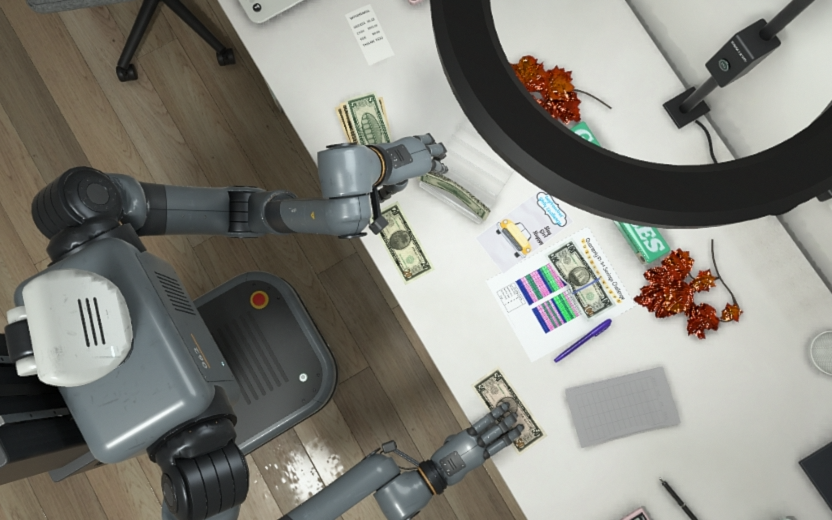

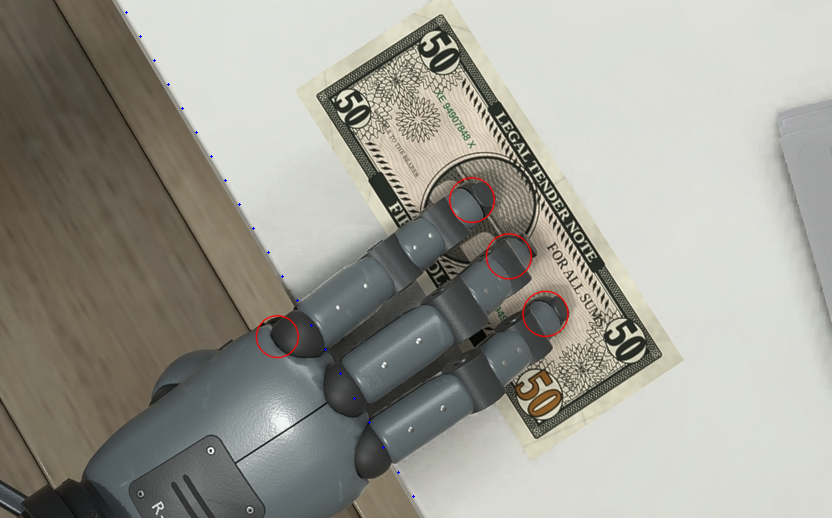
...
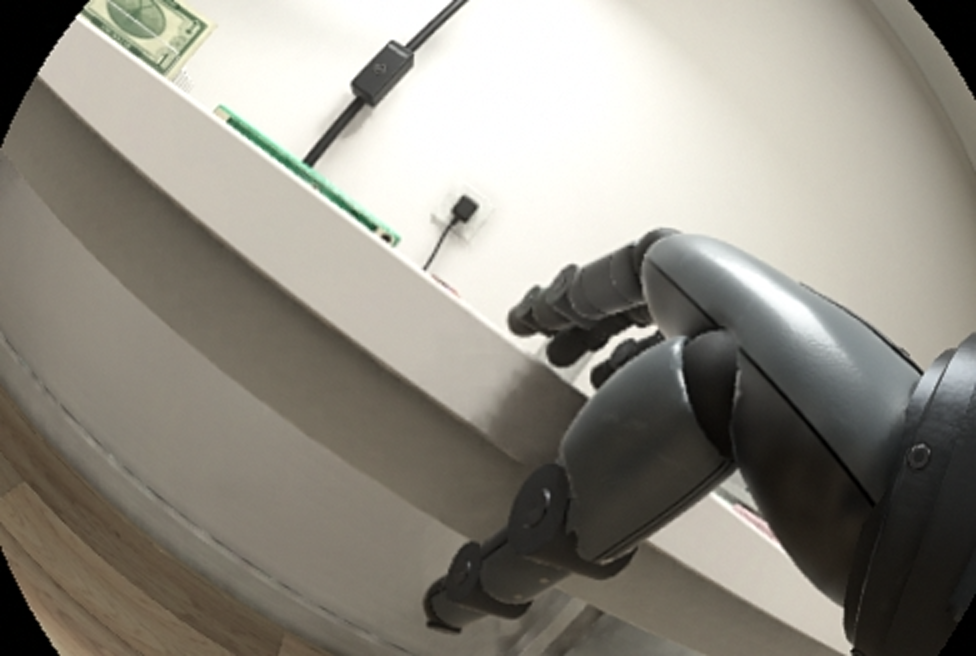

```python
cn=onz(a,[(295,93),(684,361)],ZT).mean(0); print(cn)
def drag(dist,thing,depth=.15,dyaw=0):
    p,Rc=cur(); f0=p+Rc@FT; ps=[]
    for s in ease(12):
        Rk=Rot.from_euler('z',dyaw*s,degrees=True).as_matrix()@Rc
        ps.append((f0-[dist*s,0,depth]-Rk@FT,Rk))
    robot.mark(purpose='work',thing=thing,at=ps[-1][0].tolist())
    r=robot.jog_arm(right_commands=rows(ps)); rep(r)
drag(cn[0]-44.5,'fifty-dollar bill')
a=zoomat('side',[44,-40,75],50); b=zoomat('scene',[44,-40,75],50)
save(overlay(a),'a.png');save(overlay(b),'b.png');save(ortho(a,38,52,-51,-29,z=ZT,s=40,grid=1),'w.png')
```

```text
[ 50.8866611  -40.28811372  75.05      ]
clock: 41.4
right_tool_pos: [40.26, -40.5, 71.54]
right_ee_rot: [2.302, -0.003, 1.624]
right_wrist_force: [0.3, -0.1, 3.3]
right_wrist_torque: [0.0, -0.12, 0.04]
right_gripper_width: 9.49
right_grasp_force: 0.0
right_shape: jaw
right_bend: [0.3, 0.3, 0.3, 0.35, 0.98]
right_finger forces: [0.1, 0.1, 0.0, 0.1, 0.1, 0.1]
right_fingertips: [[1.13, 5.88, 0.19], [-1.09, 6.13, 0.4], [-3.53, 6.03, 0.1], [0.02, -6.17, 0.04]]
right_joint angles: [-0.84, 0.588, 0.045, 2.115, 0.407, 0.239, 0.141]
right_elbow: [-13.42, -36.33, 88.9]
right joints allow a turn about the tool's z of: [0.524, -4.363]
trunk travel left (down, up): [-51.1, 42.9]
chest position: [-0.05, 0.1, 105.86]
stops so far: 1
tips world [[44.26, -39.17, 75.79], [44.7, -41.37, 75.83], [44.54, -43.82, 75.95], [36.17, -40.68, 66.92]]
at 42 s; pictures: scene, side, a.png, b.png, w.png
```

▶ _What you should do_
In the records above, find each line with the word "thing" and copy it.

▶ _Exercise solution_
def drag(dist,thing,depth=.15,dyaw=0):
    robot.mark(purpose='work',thing=thing,at=ps[-1][0].tolist())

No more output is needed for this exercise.